Ники печально глянул на него.
— Я подписался на этот бизнес, маэстро, — сообщил он, виновато потупившись.
— Что ж, ради величия приходится страдать, — ответил ему Джино.
Ники покивал.
— Я возьму другое имя. Не стану делать этого под фамилией Марино.
— Да уж будь любезен, — сказал Джино.
Ники задумался.
— Джеффри, — провозгласил он. — Меня будут звать Джордж Б. Джеффри.
— Ну, иди торговать пончиками, Джордж, — благословил его Джино.
Хотя моя новая жизнь никак не пересекалась с новой жизнью Ники, мне было достаточно развернуть первую попавшуюся газету, чтобы убедиться: он все еще в деле. Он следил за тем, чтобы чуть ли не в каждом номере печатных изданий была его маленькая рекламка. И я не уставал поражаться тому, как разнообразно он нахваливает свои пончики.
— Может, нам следовало бы съездить к нему и купить у него пончиков? — как-то за завтраком спросила моя жена. — Может, он обижается, что мы ни разу не заглянули.
— Наоборот, — возразил я. — Мы нанесем ему смертельную обиду, если туда заявимся. Ему и так стыдно, не хватало только, чтобы старые друзья любовались на него за этим занятием. В гости к нему пойдем, когда все это будет позади — либо он разбогатеет, либо разорится, но в любом случае вернется к урокам у Джино.
Минуло примерно полгода с тех пор, как Ники решил продаться за презренный металл. И вот тем же утром после разговора с женой я поджидал свой автобус на остановке под светофором и вдруг услышал пение. Я подумал, что кто-то возмутительно громко включил радио в автомобиле. Подняв глаза от газеты, я с удивлением увидел перед собой огромный пончик — футов шести в высоту, на четырех колесах, с ветровым стеклом и бамперами.

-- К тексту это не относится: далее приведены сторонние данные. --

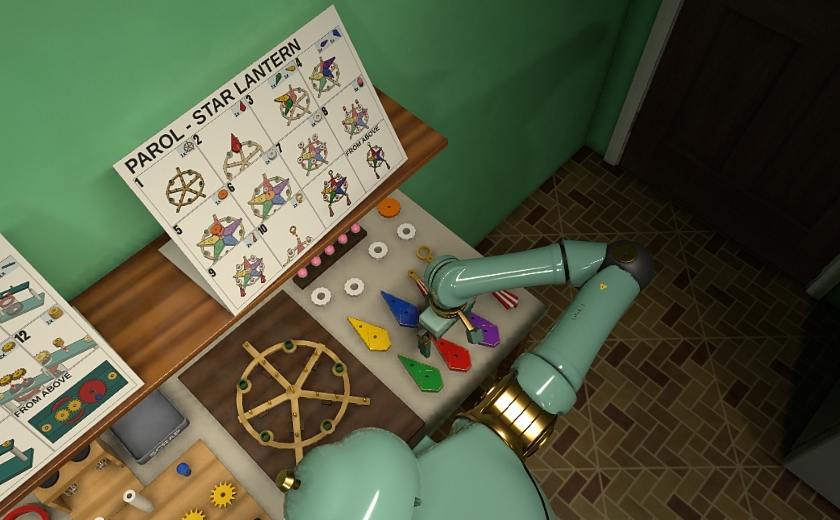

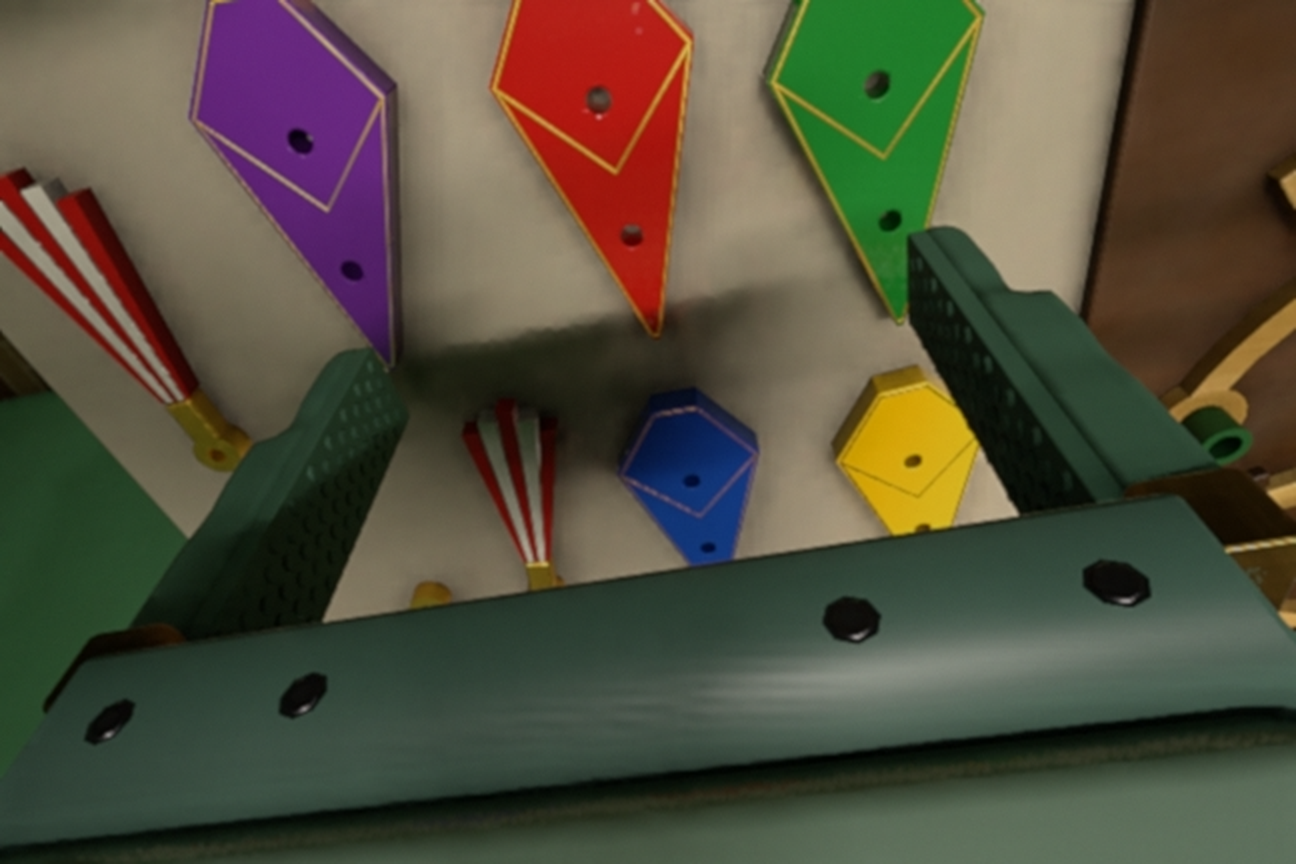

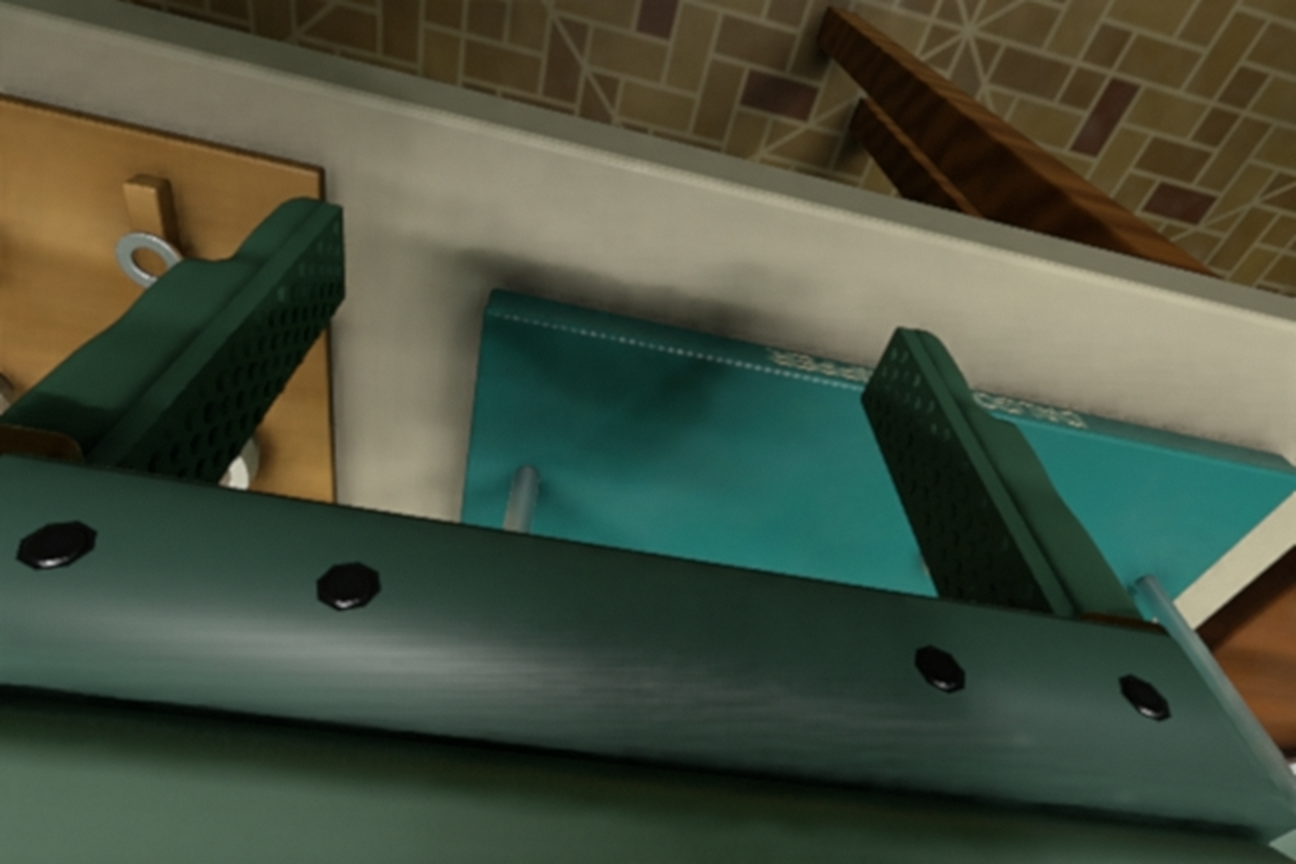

Внутри пончика сидел не кто иной, как Ники, и, запрокинув голову, самозабвенно распевал, сверкая белыми зубами. Безумной жизнерадостностью песня определенно добирала то, что недотягивала мелодичностью.

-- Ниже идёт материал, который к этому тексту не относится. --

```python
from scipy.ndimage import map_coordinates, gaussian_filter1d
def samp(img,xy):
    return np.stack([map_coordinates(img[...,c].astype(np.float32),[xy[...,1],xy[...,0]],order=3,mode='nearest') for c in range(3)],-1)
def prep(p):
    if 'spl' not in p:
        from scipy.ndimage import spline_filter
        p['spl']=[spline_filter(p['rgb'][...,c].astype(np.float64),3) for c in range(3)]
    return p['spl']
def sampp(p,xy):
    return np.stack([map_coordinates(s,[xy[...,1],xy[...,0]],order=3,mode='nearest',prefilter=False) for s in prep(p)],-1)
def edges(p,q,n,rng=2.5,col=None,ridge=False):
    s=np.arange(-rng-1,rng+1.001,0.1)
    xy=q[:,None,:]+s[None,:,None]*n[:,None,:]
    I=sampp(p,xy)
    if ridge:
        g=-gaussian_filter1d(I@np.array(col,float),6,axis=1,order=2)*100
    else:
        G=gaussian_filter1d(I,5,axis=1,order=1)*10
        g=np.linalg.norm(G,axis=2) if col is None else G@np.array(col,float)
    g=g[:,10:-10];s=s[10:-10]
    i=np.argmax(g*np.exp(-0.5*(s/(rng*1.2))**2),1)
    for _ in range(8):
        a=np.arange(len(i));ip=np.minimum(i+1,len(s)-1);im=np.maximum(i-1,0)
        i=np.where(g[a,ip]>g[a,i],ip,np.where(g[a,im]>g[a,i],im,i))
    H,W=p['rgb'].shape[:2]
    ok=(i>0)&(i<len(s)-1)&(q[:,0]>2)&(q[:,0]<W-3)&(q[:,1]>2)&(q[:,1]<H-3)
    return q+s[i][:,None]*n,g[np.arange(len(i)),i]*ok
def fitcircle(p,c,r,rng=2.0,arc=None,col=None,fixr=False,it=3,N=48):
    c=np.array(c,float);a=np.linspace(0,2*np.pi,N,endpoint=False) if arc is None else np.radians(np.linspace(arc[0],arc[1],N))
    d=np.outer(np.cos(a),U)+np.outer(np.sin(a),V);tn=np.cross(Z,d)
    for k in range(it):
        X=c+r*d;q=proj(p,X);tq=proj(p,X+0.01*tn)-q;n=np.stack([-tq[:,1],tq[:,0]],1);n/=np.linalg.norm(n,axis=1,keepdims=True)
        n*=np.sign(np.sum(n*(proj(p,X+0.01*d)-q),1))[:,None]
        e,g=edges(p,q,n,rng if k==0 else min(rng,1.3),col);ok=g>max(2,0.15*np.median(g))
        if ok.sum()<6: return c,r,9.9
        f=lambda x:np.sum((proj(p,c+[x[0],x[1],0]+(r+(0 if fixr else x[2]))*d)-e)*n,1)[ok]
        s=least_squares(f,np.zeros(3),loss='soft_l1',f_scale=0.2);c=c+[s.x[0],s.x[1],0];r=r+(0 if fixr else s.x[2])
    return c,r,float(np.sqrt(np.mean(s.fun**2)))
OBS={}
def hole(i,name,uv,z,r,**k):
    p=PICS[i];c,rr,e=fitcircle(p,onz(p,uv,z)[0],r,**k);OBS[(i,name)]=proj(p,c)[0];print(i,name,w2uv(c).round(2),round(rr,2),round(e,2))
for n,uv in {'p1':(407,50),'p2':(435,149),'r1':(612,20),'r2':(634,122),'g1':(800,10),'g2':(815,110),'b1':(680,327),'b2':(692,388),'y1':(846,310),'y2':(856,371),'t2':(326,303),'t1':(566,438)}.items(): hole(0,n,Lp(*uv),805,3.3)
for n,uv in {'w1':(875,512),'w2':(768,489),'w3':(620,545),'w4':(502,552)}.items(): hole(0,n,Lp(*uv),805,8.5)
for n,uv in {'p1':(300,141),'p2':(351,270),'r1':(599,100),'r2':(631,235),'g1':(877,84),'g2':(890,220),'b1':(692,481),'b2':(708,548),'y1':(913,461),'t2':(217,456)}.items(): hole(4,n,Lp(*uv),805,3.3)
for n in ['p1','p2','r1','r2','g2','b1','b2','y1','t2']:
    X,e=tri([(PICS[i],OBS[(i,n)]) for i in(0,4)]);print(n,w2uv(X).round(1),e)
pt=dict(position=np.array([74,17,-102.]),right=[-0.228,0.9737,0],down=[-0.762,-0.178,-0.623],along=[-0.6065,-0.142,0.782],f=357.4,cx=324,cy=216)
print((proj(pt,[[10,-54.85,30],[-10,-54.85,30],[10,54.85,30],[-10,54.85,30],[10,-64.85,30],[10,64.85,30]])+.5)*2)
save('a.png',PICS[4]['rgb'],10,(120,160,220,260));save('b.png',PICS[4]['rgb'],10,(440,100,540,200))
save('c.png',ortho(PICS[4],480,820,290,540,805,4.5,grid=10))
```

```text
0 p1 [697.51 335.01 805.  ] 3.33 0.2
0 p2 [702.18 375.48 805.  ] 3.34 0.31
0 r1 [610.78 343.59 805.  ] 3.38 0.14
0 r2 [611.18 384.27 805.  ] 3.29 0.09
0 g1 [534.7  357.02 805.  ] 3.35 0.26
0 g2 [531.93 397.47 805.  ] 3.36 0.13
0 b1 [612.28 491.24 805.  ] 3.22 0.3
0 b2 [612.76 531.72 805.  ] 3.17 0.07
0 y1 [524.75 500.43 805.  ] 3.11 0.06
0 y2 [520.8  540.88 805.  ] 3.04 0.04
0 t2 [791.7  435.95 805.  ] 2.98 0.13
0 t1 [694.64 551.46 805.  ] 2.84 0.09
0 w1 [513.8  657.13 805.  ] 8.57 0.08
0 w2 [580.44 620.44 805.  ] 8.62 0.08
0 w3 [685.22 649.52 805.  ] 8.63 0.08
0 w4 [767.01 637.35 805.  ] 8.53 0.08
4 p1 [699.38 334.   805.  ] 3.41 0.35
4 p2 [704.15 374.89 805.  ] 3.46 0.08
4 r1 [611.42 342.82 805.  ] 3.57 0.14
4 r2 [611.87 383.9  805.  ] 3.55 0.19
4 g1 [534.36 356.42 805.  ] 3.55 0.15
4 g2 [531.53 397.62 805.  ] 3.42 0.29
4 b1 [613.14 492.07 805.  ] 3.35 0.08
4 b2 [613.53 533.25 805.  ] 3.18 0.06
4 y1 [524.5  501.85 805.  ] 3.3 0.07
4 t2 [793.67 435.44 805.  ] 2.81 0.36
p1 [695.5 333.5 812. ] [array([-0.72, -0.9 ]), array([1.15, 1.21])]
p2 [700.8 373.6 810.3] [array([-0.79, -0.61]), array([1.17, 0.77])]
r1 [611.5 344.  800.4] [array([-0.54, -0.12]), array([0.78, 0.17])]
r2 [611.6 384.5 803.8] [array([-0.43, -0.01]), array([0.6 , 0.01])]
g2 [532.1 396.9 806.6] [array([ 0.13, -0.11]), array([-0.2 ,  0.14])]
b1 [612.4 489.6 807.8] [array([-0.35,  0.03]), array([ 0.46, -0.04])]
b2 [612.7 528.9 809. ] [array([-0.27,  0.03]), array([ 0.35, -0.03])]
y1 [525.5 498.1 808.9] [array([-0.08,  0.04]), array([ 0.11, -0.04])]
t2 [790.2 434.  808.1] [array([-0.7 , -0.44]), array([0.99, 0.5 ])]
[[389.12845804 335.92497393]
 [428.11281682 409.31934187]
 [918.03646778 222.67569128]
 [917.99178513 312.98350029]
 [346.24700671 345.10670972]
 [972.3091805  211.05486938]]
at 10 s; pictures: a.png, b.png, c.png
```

— Ники, дружище! — закричал я.
Песня оборвалась. Ники тут же помрачнел. С кислой миной он махнул мне и открыл дверцу в боку пончика.
— Садись, в центр подкину.
— Да брось, тебе же не по пути. Магазин ведь в трех кварталах отсюда.
— Я в центр еду, — уныло сообщил Ники. — По делу.
Под рекламной бутафорией обнаружился джип, кузов которого наполняли стеллажи с разноцветными пончиками.
— М-м! Аппетитно!
— Ты издевайся, издевайся…
— Нет, правда, отменно выглядят.
— Через полгода я продам бизнес и всякому, кто предложит мне пончик, буду ломать хребет.
— Не ты ли только что тут распевал с самым счастливым видом?
— Смейся, паяц!
— А, так это было сквозь слезы? Неужто с бизнесом дела настолько плохи?
— С бизнесом! Кому охота говорить о бизнесе?
— Ну, как дела с музыкой?
— Ха, с музыкой… Джино говорит, уверенность помогает.
— Ты ж мой хороший мальчик! Значит, уверенности прибавилось?